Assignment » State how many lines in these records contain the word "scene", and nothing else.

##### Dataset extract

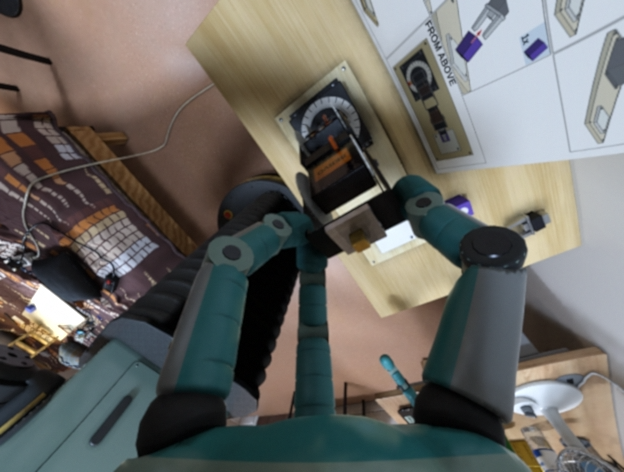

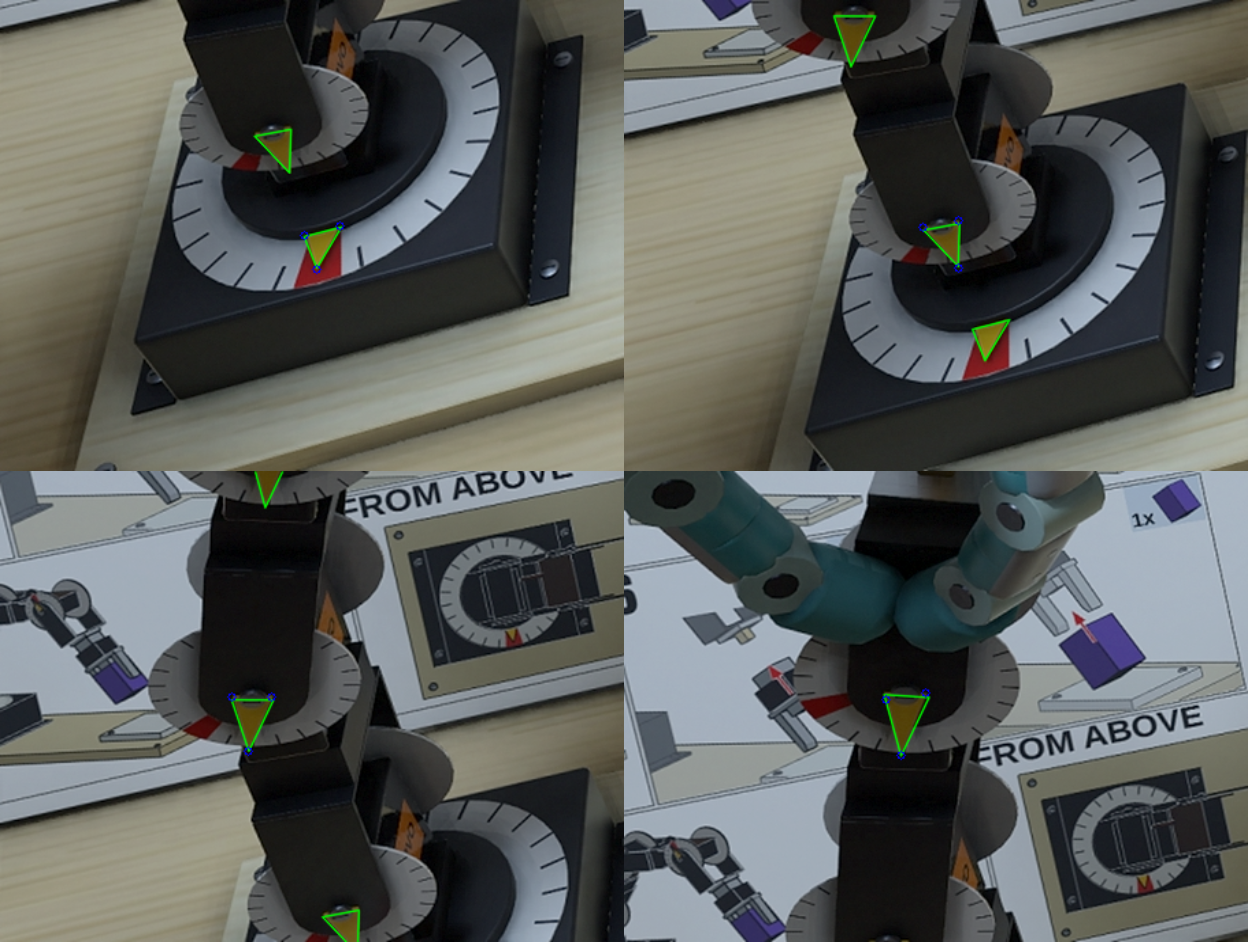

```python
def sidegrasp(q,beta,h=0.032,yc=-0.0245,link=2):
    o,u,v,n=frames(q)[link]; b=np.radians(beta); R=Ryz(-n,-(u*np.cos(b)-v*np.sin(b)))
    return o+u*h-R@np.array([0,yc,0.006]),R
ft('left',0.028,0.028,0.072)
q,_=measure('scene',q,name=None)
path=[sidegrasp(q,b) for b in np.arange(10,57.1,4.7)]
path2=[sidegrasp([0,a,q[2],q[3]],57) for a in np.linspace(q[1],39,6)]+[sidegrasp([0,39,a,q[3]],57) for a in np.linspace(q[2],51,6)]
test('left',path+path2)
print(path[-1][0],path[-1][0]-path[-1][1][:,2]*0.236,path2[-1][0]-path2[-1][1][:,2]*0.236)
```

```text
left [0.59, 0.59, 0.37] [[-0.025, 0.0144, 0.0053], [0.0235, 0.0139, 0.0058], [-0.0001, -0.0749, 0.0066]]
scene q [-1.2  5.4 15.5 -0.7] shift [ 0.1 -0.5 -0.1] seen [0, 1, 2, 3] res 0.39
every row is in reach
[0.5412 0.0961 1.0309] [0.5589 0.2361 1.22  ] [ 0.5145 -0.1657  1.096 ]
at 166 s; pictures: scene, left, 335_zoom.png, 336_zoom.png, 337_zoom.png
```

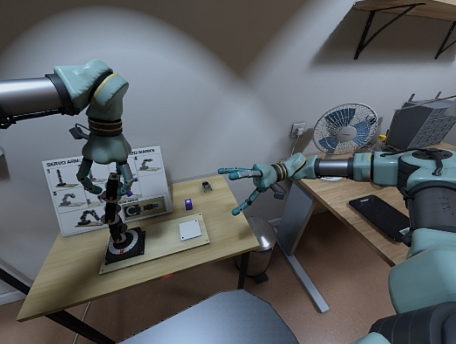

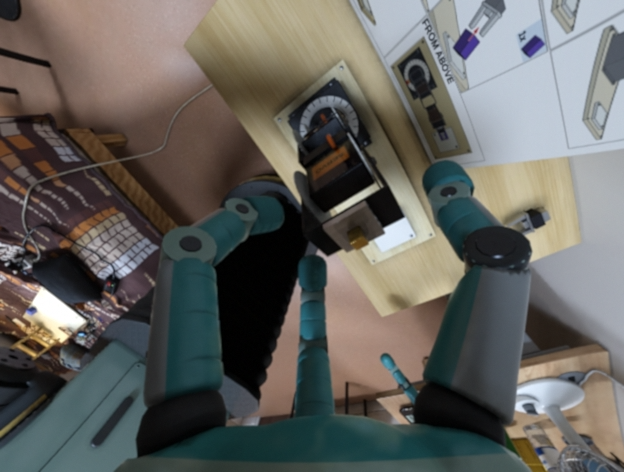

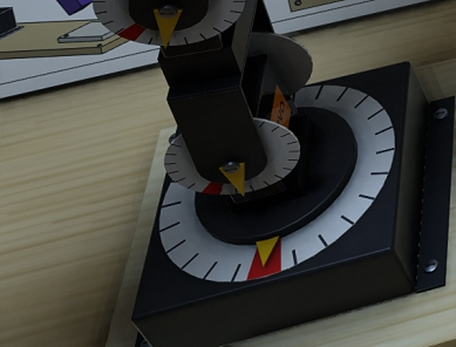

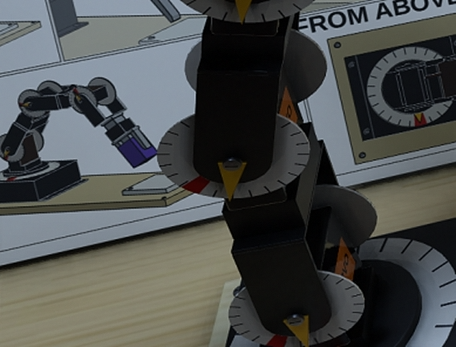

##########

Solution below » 3